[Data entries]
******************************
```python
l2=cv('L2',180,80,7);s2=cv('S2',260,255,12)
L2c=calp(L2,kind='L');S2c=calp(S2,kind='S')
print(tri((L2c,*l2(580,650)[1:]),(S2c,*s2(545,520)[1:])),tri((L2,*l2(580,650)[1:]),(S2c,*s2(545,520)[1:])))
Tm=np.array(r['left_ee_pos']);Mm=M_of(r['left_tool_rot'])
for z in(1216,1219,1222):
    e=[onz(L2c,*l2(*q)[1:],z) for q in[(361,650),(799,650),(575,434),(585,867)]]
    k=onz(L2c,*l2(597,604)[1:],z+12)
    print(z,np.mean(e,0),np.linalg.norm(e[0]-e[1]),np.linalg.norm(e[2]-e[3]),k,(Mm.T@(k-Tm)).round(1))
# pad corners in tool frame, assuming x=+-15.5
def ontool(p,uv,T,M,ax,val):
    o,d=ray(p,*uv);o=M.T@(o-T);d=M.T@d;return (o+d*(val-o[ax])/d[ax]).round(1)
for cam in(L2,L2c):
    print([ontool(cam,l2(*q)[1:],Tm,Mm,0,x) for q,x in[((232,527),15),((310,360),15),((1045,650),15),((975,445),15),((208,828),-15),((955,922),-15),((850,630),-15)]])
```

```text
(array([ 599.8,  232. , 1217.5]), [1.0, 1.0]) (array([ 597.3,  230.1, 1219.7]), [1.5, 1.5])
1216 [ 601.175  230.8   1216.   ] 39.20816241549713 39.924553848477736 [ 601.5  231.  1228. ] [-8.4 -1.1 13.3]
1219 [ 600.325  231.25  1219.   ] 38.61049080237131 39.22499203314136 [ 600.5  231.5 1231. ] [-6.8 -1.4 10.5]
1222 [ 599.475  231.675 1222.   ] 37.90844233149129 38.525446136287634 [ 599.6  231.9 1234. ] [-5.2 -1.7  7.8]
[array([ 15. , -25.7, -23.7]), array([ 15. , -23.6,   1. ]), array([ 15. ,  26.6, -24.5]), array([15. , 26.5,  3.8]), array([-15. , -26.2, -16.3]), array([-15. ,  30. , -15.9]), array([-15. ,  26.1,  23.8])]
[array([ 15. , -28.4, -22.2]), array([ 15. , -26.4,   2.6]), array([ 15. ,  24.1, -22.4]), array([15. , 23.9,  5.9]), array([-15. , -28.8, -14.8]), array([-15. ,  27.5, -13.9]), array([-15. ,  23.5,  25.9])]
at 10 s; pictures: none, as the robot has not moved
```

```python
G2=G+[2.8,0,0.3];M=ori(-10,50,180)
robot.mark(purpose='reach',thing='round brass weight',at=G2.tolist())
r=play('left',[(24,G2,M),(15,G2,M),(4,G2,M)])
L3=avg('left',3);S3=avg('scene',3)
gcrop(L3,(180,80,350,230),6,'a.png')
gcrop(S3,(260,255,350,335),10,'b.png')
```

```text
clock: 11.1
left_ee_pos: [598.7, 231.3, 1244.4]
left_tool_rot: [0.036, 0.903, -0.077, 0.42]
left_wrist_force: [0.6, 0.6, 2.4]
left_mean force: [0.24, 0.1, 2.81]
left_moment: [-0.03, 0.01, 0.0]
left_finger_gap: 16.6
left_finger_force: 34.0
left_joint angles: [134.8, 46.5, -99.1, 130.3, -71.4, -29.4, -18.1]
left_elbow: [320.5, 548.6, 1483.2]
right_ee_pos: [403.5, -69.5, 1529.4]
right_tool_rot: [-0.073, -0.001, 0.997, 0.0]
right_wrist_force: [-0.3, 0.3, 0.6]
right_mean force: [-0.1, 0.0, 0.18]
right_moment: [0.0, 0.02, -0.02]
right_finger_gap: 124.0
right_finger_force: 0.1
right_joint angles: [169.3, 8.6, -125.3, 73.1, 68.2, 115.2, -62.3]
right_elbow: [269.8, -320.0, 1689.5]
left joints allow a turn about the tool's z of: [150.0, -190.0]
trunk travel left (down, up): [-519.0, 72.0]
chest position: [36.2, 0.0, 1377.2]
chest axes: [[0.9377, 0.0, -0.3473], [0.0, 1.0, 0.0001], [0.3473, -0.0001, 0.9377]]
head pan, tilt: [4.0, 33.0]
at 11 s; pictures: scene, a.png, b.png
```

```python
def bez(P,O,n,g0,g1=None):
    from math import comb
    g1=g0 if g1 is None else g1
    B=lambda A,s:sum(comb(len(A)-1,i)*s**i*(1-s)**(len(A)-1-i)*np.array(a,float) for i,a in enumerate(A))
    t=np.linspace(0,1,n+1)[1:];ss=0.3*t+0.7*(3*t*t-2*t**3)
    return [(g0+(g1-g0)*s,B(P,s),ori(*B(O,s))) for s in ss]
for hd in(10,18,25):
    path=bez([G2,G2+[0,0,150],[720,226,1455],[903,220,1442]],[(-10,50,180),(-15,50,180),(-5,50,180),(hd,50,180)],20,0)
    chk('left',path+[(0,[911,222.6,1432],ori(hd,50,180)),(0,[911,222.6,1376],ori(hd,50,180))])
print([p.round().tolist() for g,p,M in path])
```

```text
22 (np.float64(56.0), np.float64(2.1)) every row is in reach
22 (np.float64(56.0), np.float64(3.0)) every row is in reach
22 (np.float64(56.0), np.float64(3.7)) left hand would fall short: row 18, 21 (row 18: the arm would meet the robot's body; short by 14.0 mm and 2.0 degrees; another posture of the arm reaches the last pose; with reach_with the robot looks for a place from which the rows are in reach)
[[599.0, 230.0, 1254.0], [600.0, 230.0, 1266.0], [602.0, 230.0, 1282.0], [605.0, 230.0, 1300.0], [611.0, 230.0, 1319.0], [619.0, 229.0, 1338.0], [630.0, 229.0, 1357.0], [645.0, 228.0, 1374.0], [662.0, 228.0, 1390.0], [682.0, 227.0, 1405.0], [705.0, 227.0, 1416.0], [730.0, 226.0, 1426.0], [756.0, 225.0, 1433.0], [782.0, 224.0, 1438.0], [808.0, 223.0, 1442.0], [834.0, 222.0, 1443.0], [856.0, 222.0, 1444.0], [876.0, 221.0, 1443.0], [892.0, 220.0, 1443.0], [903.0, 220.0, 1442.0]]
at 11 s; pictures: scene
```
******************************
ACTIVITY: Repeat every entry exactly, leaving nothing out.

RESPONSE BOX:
```python
l2=cv('L2',180,80,7);s2=cv('S2',260,255,12)
L2c=calp(L2,kind='L');S2c=calp(S2,kind='S')
print(tri((L2c,*l2(580,650)[1:]),(S2c,*s2(545,520)[1:])),tri((L2,*l2(580,650)[1:]),(S2c,*s2(545,520)[1:])))
Tm=np.array(r['left_ee_pos']);Mm=M_of(r['left_tool_rot'])
for z in(1216,1219,1222):
    e=[onz(L2c,*l2(*q)[1:],z) for q in[(361,650),(799,650),(575,434),(585,867)]]
    k=onz(L2c,*l2(597,604)[1:],z+12)
    print(z,np.mean(e,0),np.linalg.norm(e[0]-e[1]),np.linalg.norm(e[2]-e[3]),k,(Mm.T@(k-Tm)).round(1))
# pad corners in tool frame, assuming x=+-15.5
def ontool(p,uv,T,M,ax,val):
    o,d=ray(p,*uv);o=M.T@(o-T);d=M.T@d;return (o+d*(val-o[ax])/d[ax]).round(1)
for cam in(L2,L2c):
    print([ontool(cam,l2(*q)[1:],Tm,Mm,0,x) for q,x in[((232,527),15),((310,360),15),((1045,650),15),((975,445),15),((208,828),-15),((955,922),-15),((850,630),-15)]])
```

```text
(array([ 599.8,  232. , 1217.5]), [1.0, 1.0]) (array([ 597.3,  230.1, 1219.7]), [1.5, 1.5])
1216 [ 601.175  230.8   1216.   ] 39.20816241549713 39.924553848477736 [ 601.5  231.  1228. ] [-8.4 -1.1 13.3]
1219 [ 600.325  231.25  1219.   ] 38.61049080237131 39.22499203314136 [ 600.5  231.5 1231. ] [-6.8 -1.4 10.5]
1222 [ 599.475  231.675 1222.   ] 37.90844233149129 38.525446136287634 [ 599.6  231.9 1234. ] [-5.2 -1.7  7.8]
[array([ 15. , -25.7, -23.7]), array([ 15. , -23.6,   1. ]), array([ 15. ,  26.6, -24.5]), array([15. , 26.5,  3.8]), array([-15. , -26.2, -16.3]), array([-15. ,  30. , -15.9]), array([-15. ,  26.1,  23.8])]
[array([ 15. , -28.4, -22.2]), array([ 15. , -26.4,   2.6]), array([ 15. ,  24.1, -22.4]), array([15. , 23.9,  5.9]), array([-15. , -28.8, -14.8]), array([-15. ,  27.5, -13.9]), array([-15. ,  23.5,  25.9])]
at 10 s; pictures: none, as the robot has not moved
```

```python
G2=G+[2.8,0,0.3];M=ori(-10,50,180)
robot.mark(purpose='reach',thing='round brass weight',at=G2.tolist())
r=play('left',[(24,G2,M),(15,G2,M),(4,G2,M)])
L3=avg('left',3);S3=avg('scene',3)
gcrop(L3,(180,80,350,230),6,'a.png')
gcrop(S3,(260,255,350,335),10,'b.png')
```

```text
clock: 11.1
left_ee_pos: [598.7, 231.3, 1244.4]
left_tool_rot: [0.036, 0.903, -0.077, 0.42]
left_wrist_force: [0.6, 0.6, 2.4]
left_mean force: [0.24, 0.1, 2.81]
left_moment: [-0.03, 0.01, 0.0]
left_finger_gap: 16.6
left_finger_force: 34.0
left_joint angles: [134.8, 46.5, -99.1, 130.3, -71.4, -29.4, -18.1]
left_elbow: [320.5, 548.6, 1483.2]
right_ee_pos: [403.5, -69.5, 1529.4]
right_tool_rot: [-0.073, -0.001, 0.997, 0.0]
right_wrist_force: [-0.3, 0.3, 0.6]
right_mean force: [-0.1, 0.0, 0.18]
right_moment: [0.0, 0.02, -0.02]
right_finger_gap: 124.0
right_finger_force: 0.1
right_joint angles: [169.3, 8.6, -125.3, 73.1, 68.2, 115.2, -62.3]
right_elbow: [269.8, -320.0, 1689.5]
left joints allow a turn about the tool's z of: [150.0, -190.0]
trunk travel left (down, up): [-519.0, 72.0]
chest position: [36.2, 0.0, 1377.2]
chest axes: [[0.9377, 0.0, -0.3473], [0.0, 1.0, 0.0001], [0.3473, -0.0001, 0.9377]]
head pan, tilt: [4.0, 33.0]
at 11 s; pictures: scene, a.png, b.png
```

```python
def bez(P,O,n,g0,g1=None):
    from math import comb
    g1=g0 if g1 is None else g1
    B=lambda A,s:sum(comb(len(A)-1,i)*s**i*(1-s)**(len(A)-1-i)*np.array(a,float) for i,a in enumerate(A))
    t=np.linspace(0,1,n+1)[1:];ss=0.3*t+0.7*(3*t*t-2*t**3)
    return [(g0+(g1-g0)*s,B(P,s),ori(*B(O,s))) for s in ss]
for hd in(10,18,25):
    path=bez([G2,G2+[0,0,150],[720,226,1455],[903,220,1442]],[(-10,50,180),(-15,50,180),(-5,50,180),(hd,50,180)],20,0)
    chk('left',path+[(0,[911,222.6,1432],ori(hd,50,180)),(0,[911,222.6,1376],ori(hd,50,180))])
print([p.round().tolist() for g,p,M in path])
```

```text
22 (np.float64(56.0), np.float64(2.1)) every row is in reach
22 (np.float64(56.0), np.float64(3.0)) every row is in reach
22 (np.float64(56.0), np.float64(3.7)) left hand would fall short: row 18, 21 (row 18: the arm would meet the robot's body; short by 14.0 mm and 2.0 degrees; another posture of the arm reaches the last pose; with reach_with the robot looks for a place from which the rows are in reach)
[[599.0, 230.0, 1254.0], [600.0, 230.0, 1266.0], [602.0, 230.0, 1282.0], [605.0, 230.0, 1300.0], [611.0, 230.0, 1319.0], [619.0, 229.0, 1338.0], [630.0, 229.0, 1357.0], [645.0, 228.0, 1374.0], [662.0, 228.0, 1390.0], [682.0, 227.0, 1405.0], [705.0, 227.0, 1416.0], [730.0, 226.0, 1426.0], [756.0, 225.0, 1433.0], [782.0, 224.0, 1438.0], [808.0, 223.0, 1442.0], [834.0, 222.0, 1443.0], [856.0, 222.0, 1444.0], [876.0, 221.0, 1443.0], [892.0, 220.0, 1443.0], [903.0, 220.0, 1442.0]]
at 11 s; pictures: scene
```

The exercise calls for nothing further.